Three years later, instead of playing an active part of boardroom decisions, the Fortune 500 executive became the center of a multi-million dollar price-fixing fraud.
Whitacre informed the FBI that he and other executives at ADM conducted a price-fixing scheme involving lysine, an amino acid found in some foods. As a result of federal charges, ADM paid hundreds of millions of dollars to plaintiffs and customers. Whitacre later confessed to agents that he embezzled nearly $9 million via corporate kickbacks and money laundering and ultimately served more than eight years in prison.
On Monday, February 26, Whitacre will share his story in an open forum as part of the Auburn University School of Accountancy Speakers’ Series. Whitacre, who wore a wire as an FBI informant during its investigation, will address the public at 6 p.m. in Lowder 125-A.
“It’s important for students to understand about whistleblowing,” said Sarah Stanwick, Associate Professor in the School of Accountancy who also serves as the Harbert College’s Diversity Officer. “There seems to be this idea that you can keep quiet and not speak out about the wrongdoing in a company. But I don’t think that students understand that if they don’t speak out they could get caught up in the problem. The consequences are much worse.
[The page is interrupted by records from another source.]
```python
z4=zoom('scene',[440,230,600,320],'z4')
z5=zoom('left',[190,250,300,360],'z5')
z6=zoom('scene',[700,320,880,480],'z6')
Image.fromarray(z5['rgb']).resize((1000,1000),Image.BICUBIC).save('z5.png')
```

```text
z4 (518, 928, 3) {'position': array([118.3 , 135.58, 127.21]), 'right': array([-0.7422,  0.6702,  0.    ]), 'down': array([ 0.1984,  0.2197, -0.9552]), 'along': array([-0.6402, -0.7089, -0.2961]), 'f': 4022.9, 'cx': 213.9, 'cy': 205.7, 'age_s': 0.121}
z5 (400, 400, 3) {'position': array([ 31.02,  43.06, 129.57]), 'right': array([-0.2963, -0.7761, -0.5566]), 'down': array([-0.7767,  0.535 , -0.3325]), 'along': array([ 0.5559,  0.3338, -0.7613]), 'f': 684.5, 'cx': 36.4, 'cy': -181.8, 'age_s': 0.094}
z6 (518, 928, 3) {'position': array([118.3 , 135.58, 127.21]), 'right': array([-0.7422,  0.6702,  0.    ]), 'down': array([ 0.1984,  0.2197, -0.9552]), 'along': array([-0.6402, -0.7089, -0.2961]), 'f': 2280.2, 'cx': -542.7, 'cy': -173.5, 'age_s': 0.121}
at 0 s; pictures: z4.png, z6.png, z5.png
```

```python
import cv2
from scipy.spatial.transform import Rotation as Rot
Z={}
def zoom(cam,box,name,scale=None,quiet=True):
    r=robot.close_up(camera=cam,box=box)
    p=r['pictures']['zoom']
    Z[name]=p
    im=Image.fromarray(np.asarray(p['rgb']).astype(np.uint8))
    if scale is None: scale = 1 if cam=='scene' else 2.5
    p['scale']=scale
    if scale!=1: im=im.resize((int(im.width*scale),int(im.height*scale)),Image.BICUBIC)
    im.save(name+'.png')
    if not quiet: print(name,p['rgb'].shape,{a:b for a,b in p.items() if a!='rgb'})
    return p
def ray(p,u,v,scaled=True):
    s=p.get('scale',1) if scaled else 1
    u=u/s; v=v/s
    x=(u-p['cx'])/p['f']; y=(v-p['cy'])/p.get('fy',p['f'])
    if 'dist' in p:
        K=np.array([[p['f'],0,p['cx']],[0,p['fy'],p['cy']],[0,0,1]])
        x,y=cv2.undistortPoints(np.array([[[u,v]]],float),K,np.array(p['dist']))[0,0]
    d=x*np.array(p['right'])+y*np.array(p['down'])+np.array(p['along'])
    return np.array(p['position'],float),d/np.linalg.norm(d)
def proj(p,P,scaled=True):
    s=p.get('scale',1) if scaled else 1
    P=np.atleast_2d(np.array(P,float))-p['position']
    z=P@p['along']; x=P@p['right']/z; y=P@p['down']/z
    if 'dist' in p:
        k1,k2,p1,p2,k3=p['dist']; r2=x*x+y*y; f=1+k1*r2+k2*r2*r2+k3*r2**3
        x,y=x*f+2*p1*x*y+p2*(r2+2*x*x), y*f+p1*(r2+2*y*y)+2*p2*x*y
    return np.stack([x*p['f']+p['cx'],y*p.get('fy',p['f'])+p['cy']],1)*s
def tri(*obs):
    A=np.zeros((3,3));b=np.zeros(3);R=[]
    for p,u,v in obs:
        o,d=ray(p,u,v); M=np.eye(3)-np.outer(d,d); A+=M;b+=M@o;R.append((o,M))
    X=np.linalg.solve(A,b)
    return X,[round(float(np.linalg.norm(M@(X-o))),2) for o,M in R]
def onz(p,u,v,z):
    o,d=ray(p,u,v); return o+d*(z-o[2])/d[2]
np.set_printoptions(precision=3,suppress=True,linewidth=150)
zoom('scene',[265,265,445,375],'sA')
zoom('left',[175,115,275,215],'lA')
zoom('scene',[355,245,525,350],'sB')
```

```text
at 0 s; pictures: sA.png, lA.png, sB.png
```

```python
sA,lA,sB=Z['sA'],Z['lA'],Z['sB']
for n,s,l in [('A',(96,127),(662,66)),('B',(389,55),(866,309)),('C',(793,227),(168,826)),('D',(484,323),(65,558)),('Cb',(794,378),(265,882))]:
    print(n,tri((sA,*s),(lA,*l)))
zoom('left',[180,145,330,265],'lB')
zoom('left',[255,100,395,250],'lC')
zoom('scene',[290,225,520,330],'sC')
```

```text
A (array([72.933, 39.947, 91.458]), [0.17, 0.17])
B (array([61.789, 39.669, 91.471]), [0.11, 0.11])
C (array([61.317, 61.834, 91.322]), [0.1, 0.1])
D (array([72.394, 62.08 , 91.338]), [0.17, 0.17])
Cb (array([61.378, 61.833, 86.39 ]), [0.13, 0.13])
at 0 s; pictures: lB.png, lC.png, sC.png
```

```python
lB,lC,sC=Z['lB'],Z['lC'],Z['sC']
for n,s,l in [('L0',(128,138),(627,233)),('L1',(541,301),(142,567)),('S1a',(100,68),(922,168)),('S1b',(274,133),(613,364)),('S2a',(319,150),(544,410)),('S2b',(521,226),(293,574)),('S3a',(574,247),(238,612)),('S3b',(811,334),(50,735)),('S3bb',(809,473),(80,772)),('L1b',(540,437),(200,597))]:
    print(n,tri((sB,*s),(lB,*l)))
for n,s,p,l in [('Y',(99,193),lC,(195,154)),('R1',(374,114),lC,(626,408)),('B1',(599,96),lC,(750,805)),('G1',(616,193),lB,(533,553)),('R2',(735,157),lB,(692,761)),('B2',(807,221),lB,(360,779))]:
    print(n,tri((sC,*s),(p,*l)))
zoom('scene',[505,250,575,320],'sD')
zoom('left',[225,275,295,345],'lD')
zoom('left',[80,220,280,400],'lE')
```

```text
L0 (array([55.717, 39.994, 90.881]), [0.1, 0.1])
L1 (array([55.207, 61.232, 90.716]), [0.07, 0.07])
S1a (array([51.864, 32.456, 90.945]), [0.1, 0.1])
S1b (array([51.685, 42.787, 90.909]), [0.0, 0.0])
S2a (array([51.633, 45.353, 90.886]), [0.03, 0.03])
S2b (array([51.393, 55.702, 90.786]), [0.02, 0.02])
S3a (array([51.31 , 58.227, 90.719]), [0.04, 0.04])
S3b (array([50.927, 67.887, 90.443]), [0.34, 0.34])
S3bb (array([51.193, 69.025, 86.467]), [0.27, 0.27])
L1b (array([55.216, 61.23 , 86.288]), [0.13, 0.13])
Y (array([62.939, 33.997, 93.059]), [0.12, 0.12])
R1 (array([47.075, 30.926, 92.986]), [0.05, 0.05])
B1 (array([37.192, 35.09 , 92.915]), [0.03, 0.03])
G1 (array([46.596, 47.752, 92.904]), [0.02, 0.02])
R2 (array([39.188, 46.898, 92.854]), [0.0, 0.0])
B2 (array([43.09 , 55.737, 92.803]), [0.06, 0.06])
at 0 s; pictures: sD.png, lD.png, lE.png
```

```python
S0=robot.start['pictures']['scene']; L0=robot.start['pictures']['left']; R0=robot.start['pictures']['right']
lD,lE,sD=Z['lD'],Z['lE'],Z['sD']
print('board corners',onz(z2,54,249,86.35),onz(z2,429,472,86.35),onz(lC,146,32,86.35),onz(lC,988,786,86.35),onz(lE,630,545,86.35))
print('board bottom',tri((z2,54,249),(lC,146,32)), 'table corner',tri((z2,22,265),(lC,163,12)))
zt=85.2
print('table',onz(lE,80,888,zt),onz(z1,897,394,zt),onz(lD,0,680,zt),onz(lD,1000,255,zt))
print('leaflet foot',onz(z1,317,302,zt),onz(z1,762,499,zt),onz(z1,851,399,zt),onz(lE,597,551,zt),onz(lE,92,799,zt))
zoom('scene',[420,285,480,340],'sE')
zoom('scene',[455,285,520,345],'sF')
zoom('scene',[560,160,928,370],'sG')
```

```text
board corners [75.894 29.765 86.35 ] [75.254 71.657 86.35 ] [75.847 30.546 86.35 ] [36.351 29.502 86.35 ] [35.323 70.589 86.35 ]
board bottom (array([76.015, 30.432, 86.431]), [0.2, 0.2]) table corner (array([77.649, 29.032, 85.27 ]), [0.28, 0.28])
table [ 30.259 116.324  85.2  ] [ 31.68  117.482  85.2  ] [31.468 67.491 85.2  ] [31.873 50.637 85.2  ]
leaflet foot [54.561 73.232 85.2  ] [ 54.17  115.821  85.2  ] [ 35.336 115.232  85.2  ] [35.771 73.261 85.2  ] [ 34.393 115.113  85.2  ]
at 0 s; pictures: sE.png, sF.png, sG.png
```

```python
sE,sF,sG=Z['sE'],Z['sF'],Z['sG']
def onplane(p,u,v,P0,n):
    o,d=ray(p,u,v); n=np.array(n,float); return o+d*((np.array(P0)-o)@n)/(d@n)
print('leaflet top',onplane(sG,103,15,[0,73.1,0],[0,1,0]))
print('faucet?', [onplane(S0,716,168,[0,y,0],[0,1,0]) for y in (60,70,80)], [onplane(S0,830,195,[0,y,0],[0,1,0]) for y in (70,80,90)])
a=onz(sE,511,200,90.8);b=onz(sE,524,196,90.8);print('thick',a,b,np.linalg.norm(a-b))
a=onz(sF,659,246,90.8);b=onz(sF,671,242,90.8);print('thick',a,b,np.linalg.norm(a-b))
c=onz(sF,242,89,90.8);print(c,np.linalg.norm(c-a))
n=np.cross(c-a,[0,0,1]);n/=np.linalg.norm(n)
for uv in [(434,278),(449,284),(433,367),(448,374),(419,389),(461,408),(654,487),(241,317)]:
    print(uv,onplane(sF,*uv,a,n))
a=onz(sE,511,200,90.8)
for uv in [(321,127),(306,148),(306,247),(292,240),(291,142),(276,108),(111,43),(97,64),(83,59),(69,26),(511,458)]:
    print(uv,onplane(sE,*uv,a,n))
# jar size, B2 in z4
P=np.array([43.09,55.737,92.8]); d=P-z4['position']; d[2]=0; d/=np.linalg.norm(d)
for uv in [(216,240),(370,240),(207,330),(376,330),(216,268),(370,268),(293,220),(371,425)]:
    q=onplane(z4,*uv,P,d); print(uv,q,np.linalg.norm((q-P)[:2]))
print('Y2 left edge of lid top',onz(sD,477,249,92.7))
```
“I hope that the students will learn that being a whistleblower is admirable and it’s the right thing to do if you know that there is wrongdoing in a company. I tell my students from day one that they will face ethical issues. They have to be ready think out how they are going to deal with the situation. Are they going to step back and get out, or are they going to continue forward and be part of the problem?”
Today, Whitacre is Chief Operating Officer and Chief Science Officer at Cypress Systems, a biotech company. Movie buffs might recognize Whitacre’s story. Award-winning actor Matt Damon played Whitacre in the 2009 crime-comedy, “The Informant!”
The Speakers’ Series has featured several corporate whistleblowers, including a visit in 2013 from Frank Casey, who helped bring Bernie Madoff to justice, and Eric Ben-Artzi in 2014, who blew the whistle on what he believed were securities violations at Deutsche Bank.